How do magnifying glasses work?

How do magnifying glasses work?

– Elwin

A magnifying glass is a great thing to bring on a summer evening walk – you can use it to examine bugs, stones, leaves and anything else you see that warrants some close attention.

But how do these devices work? It all depends on the movement of light.

Light travels at different speeds through different substances. It goes slightly slower through glass and plastic than it does through air.

This speed difference isn’t obvious to the human eye. But it does have another noticeable effect: it can change the angle at which light is travelling. This is referred to as refraction, and it happens as long as the light is hitting the glass at an angle other than 90°.

Gif of waves of light moving across a medium
This animation represents waves of light moving across a medium – slowing the light changes its angle. Credit: Ulflund, CC0, https://commons.wikimedia.org/w/index.php?curid=73784342

It seems odd that changing the speed of light should change its angle – it’s because, rather than moving in a straight line, light moves in waves. Part of the wave is slowing down before the rest has done so. Some people compare this to driving a car off the road at an angle – if the left front wheel hits dirt and slows down while the right wheel is still on bitumen, the car will swing to the left.

Three beams of light shone through convex lens, which is bending the light and making the points converge
These three beams of light shone through a convex lens can visually demonstrate how the lens manipulates light: making points converge, rather than diverge. Credit: User Fir0002 on en.wikipedia – http://en.wikipedia.org/wiki/Image:Large_convex_lens.jpg, CC BY-SA 3.0, https://commons.wikimedia.org/w/index.php?curid=1247157

A magnifying glass is usually a convex lens (a lens that bulges outwards), made of either glass or plastic. Light hits the glass at an angle, and it gets refracted towards the centre of the lens. Leaving the glass makes it refract even further, meaning, at some point, these rays of light converge together.

If you’ve held up a glass in front of a cool leaf (for instance), the light from the leaf is getting concentrated, rather than dispersed as it would ordinarily. If you put your eye at the right spot in front of the glass, you’ll see a larger image of the leaf.

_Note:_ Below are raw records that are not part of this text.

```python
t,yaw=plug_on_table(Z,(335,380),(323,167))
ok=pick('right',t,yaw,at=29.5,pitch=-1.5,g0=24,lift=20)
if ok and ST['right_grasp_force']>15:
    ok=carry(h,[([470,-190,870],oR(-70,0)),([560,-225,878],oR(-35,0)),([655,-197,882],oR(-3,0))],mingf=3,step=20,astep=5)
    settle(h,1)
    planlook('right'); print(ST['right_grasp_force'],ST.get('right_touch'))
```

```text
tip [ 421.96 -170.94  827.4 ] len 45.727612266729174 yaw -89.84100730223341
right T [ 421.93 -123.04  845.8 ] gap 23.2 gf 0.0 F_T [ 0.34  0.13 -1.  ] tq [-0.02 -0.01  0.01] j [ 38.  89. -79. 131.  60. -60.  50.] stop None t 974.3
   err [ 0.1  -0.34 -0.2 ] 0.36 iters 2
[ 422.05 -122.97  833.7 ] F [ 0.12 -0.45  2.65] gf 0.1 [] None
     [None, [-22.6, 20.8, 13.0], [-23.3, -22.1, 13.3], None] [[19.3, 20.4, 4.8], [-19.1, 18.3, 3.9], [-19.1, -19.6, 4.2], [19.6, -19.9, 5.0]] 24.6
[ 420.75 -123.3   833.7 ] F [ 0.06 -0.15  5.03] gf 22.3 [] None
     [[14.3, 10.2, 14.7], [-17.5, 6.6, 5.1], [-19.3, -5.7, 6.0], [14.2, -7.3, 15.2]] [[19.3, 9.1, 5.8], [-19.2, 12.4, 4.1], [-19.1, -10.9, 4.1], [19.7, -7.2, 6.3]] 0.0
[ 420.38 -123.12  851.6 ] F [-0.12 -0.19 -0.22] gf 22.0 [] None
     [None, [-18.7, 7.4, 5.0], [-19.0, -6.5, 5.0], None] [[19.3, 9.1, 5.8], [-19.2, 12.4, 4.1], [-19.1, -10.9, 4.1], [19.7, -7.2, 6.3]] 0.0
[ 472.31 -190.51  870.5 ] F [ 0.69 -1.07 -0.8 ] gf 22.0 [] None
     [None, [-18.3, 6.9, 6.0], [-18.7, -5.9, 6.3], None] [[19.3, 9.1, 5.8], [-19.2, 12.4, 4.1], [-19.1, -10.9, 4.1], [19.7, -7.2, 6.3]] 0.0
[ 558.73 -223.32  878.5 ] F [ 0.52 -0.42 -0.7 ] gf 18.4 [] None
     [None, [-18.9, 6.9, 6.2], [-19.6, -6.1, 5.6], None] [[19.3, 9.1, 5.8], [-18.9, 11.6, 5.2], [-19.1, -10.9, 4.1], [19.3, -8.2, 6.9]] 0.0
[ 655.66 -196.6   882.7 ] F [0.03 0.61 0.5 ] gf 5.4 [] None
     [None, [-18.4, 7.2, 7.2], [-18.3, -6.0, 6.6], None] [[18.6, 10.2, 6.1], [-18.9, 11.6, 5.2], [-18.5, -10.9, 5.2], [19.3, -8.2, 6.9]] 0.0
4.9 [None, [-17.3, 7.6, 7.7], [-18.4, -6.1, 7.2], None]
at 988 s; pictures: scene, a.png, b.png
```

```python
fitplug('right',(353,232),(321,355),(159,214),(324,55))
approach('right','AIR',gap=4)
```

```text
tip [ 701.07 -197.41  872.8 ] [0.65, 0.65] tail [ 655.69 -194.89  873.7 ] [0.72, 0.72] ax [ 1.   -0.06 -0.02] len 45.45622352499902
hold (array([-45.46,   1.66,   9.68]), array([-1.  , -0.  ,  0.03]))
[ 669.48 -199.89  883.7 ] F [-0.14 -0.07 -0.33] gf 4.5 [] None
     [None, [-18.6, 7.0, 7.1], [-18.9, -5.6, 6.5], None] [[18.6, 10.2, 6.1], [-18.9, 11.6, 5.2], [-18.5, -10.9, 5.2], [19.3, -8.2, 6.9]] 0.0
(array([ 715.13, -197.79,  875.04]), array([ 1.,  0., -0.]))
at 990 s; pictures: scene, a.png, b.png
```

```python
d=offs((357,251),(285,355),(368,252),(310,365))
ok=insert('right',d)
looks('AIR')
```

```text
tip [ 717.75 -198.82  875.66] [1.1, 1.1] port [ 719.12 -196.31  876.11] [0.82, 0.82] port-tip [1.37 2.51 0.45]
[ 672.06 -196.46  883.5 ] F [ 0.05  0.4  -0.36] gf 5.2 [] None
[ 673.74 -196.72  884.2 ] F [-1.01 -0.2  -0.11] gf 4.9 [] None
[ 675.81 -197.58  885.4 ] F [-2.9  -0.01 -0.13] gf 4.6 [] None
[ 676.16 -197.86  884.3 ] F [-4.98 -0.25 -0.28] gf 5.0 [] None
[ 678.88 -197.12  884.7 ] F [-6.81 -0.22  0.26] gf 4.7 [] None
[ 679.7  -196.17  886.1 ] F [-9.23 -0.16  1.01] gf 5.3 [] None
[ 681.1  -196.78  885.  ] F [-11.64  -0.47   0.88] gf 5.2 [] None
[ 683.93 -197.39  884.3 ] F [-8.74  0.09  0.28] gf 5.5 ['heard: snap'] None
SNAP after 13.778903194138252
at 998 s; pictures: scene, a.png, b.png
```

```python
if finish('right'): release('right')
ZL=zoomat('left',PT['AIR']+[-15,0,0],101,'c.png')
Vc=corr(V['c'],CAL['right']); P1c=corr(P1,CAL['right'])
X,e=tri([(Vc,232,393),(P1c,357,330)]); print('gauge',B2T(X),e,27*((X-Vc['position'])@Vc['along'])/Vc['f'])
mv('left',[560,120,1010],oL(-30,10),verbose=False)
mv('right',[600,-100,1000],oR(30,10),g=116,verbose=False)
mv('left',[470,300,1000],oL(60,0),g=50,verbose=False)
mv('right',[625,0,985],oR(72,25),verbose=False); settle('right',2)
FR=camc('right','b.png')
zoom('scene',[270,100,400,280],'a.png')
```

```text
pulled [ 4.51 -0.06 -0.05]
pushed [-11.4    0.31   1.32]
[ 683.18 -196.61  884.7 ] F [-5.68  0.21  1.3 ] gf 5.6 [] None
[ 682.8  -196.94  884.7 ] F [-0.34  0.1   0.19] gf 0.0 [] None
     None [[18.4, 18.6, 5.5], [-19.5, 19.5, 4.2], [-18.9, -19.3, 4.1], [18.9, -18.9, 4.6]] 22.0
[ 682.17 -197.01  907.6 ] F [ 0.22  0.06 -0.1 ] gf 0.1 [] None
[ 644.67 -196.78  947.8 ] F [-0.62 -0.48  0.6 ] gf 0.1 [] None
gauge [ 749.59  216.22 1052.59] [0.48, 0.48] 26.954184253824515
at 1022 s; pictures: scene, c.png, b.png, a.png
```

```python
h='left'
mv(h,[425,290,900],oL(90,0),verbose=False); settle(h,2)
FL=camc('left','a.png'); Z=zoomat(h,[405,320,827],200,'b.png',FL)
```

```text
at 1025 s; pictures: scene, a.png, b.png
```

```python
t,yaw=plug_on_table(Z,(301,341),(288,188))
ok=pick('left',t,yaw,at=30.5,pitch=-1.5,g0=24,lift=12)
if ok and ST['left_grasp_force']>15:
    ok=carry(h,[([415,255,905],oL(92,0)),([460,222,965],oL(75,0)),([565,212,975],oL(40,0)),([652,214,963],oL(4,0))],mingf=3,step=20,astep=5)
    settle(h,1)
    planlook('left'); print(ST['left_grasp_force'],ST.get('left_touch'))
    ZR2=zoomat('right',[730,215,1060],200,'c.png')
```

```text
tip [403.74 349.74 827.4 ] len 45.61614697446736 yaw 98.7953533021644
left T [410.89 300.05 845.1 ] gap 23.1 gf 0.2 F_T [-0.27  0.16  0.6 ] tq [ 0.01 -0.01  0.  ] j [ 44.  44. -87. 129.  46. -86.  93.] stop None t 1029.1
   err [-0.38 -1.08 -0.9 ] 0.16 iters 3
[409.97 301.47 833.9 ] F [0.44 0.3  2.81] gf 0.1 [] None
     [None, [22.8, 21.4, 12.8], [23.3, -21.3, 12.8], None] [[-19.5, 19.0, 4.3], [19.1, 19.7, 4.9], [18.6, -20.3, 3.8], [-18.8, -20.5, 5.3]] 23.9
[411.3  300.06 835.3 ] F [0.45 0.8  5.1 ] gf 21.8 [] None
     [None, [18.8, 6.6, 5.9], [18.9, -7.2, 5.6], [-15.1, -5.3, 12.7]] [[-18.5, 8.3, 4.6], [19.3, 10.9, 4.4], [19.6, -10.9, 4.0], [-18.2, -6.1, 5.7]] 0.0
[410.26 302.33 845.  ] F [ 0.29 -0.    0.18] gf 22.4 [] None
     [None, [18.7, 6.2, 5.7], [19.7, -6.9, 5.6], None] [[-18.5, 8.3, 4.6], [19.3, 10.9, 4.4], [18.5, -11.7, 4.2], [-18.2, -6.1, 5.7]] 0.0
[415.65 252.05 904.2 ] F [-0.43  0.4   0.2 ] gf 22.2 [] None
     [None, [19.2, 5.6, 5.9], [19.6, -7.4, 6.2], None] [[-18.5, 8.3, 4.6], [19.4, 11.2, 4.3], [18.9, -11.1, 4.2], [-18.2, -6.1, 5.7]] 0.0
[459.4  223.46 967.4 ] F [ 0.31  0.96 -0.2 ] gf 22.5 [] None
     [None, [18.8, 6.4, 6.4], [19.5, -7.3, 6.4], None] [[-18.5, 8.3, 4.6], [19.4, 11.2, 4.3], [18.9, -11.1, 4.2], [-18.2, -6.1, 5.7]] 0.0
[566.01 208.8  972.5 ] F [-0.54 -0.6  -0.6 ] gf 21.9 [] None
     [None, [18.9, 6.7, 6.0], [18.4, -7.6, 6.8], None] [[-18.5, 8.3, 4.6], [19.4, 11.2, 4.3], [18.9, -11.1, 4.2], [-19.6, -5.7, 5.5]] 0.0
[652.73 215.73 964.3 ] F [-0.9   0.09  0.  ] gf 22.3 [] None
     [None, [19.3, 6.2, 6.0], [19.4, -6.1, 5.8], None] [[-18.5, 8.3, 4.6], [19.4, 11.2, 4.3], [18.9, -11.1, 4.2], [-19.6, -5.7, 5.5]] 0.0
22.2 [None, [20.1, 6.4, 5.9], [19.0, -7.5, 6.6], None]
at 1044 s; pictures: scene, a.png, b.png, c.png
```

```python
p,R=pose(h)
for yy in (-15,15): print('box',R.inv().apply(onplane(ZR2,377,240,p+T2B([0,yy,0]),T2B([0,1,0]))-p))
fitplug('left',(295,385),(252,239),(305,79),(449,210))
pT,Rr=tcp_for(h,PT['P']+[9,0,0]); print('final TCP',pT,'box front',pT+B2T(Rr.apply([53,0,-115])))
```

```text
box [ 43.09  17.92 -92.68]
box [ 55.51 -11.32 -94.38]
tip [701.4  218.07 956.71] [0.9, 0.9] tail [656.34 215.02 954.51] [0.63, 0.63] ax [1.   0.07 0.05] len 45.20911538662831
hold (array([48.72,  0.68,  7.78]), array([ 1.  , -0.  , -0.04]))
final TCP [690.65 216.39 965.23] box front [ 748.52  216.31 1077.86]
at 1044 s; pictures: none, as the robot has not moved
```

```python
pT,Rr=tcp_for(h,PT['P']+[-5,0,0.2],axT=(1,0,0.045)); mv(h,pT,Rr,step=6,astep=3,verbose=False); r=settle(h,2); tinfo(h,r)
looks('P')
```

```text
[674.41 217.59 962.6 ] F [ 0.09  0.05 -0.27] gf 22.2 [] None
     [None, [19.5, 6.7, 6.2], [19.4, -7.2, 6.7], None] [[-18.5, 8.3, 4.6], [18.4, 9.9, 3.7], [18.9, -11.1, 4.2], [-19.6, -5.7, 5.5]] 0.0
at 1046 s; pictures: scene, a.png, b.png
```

This is also why, if you hold a magnifying glass above the ground on a sunny day, you may see a bright spot form. Just as with light coming from other objects, the magnifying glass can concentrate light from the sun.

Because sunlight is much stronger than ambient light, this can be quite dangerous – the magnifying glass can concentrate sunlight enough to set things alight. Make sure never to do this near flammable objects, and don’t leave your magnifying glass lying around outside on total fire ban days.